Plate Appearances for Players Below 80 OPS+ (Pitchers Excluded)

Atlanta: 424
NY Mets: 571
Pirates: 634
Chi. Cubs: 801*
St. Louis: 811
Colorado: 884
LA Dodgers: 965
Milwaukee: 1058
San Diego: 1082
Cinncinati: 1135**
Philadelphia: 1190
Miami: 1337
Washington: 1514
San Francisco: 1573
Arizona: 2257

*Well over half of this was Addison Russell, whose OPS+ of 74, while bad, wasn’t that far below the cutoff.

**Nearly half of this was Billy Hamilton, whose OPS+ was a miserable 68.

Batters Faced by Pitchers with an ERA+ Below 80

Arizona: 304
Chi. Cubs: 319
Milwaukee: 355
LA Dodgers: 358
Atlanta: 475
Philadelphia: 739
Colorado: 930*
Pirates: 1150
Washington: 1163
St. Louis: 1193
San Francisco: 1380
Cinncinati: 1972
NY Mets: 2079
San Diego: 2455
Miami: 2506

*Over three-quarters of this total came from three pitchers who were only a little below the cutoff: Bryan Shaw (79), Jake McGee (73) and Chris Rusin (77).
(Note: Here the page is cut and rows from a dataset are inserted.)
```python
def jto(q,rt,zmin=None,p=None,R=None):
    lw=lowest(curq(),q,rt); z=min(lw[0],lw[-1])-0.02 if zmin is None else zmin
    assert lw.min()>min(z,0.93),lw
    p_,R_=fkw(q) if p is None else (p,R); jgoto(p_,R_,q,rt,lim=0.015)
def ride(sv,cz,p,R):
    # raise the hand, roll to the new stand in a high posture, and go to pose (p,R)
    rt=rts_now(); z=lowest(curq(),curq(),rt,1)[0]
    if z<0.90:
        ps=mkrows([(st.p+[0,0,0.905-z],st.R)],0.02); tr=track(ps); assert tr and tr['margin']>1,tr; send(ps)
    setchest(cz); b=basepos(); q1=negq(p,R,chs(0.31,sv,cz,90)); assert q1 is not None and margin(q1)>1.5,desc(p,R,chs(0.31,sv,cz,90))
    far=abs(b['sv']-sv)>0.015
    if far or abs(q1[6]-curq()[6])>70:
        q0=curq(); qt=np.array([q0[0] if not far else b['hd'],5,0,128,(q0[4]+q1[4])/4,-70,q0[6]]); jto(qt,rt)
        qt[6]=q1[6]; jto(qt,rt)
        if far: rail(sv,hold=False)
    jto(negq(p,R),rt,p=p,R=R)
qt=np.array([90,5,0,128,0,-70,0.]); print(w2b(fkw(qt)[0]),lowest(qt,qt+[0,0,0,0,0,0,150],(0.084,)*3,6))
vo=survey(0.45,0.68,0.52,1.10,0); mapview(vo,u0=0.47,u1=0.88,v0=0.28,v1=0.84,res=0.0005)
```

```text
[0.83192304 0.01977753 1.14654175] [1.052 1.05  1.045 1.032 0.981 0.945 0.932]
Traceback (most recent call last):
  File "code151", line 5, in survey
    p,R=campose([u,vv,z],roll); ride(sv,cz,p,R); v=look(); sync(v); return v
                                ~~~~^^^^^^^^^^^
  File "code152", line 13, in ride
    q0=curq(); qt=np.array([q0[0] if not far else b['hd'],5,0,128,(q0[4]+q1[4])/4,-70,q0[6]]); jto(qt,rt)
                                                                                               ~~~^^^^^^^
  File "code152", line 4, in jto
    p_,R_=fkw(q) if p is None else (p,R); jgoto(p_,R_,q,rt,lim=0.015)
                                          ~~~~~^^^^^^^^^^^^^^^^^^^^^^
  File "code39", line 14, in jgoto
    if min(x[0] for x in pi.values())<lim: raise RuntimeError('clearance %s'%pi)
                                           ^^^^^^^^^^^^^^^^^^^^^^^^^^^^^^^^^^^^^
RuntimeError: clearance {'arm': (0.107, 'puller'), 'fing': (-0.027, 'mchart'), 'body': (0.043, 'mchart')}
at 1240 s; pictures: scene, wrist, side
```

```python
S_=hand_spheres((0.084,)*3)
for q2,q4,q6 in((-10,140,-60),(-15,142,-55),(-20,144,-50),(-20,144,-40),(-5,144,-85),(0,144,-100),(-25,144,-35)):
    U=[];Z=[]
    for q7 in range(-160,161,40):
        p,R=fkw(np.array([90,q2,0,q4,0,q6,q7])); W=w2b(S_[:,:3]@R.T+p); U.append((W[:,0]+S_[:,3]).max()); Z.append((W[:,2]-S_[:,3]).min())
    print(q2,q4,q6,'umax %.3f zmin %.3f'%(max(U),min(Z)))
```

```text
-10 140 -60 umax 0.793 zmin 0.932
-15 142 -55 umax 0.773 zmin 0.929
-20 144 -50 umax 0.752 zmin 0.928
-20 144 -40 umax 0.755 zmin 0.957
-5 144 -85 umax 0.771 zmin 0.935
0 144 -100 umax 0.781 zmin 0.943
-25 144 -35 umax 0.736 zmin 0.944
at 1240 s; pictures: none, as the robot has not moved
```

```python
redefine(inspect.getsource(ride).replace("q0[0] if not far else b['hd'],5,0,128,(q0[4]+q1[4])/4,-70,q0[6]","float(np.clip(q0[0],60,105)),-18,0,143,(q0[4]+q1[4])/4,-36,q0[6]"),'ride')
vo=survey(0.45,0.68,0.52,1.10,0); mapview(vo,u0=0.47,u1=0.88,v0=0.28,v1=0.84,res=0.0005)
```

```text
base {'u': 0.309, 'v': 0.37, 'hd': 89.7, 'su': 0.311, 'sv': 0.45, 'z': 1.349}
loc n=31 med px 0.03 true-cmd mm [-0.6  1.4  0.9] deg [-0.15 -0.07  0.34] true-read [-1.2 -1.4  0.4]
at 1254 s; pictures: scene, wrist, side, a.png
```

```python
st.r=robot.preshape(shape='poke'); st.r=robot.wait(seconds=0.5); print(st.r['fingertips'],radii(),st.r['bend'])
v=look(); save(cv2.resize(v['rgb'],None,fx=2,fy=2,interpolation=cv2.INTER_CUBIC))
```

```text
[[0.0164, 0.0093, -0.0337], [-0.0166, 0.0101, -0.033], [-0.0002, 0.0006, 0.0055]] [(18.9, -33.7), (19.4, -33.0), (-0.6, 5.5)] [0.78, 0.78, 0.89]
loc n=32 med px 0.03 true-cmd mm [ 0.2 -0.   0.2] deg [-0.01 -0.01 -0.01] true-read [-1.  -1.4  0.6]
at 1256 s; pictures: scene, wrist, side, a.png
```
I’m not sure this proves a great deal beyond showing that good teams don’t have many crappy players. It’s no surprise that rebuilding teams like the Marlins and Reds would have a lot of bad performers. For some teams — Nationals, Mets pitchers — the high totals were heavily influenced by injuries. Some teams with very low totals, though, ran through a lot of players due to injuries and other factors. The Dodgers, the Cubs and, especially, the Braves were at or near the top in most players used, yet they gave very little time to poor players. The Rockies, on the other hand, appear to have benefited from using easily the fewest players. (The Pirates were near the bottom in number of players, and especially pitchers, used. The numbers of players and pitchers used can be found at bb-ref.) So at the very least, I think this shows that strong organizational depth, as well as a willingness to go out and fill holes as they appear, is very helpful over the course of a season.

Daily Links

  • As was noted here yesterday, FanGraphs has posted Dan Szymborski’s post-mortem on the 2018 Pirates. I don’t agree with all of it, but on the whole it’s a very accurate take on the team and its tendencies. In particular, I agree with the concern that the Pirates’ risk-aversion has limited them to value moves that aren’t enough to get them into the thick of the fight. One statement in particular — “if you have a team of two-win types whom you’re paying like one-win types, you have a very efficient roster that will finish 10 games out of the playoffs” — succinctly defines the Pirates’ approach. What’s scary, though, is that it is, in fact, their approach. It’s not something that just happened, it’s exactly the way they’ve tried to build the team. Anyway, the article is well worth reading if you haven’t already.
  • MLBTR has posted extensive lists of available right-handed and left-handed relievers. These are more established major league guys, whereas I think the Pirates will probably be looking at minor league free agents for bullpen depth. I can’t help but think there are one or two guys on these lists, though, who’d be both helpful and realistic.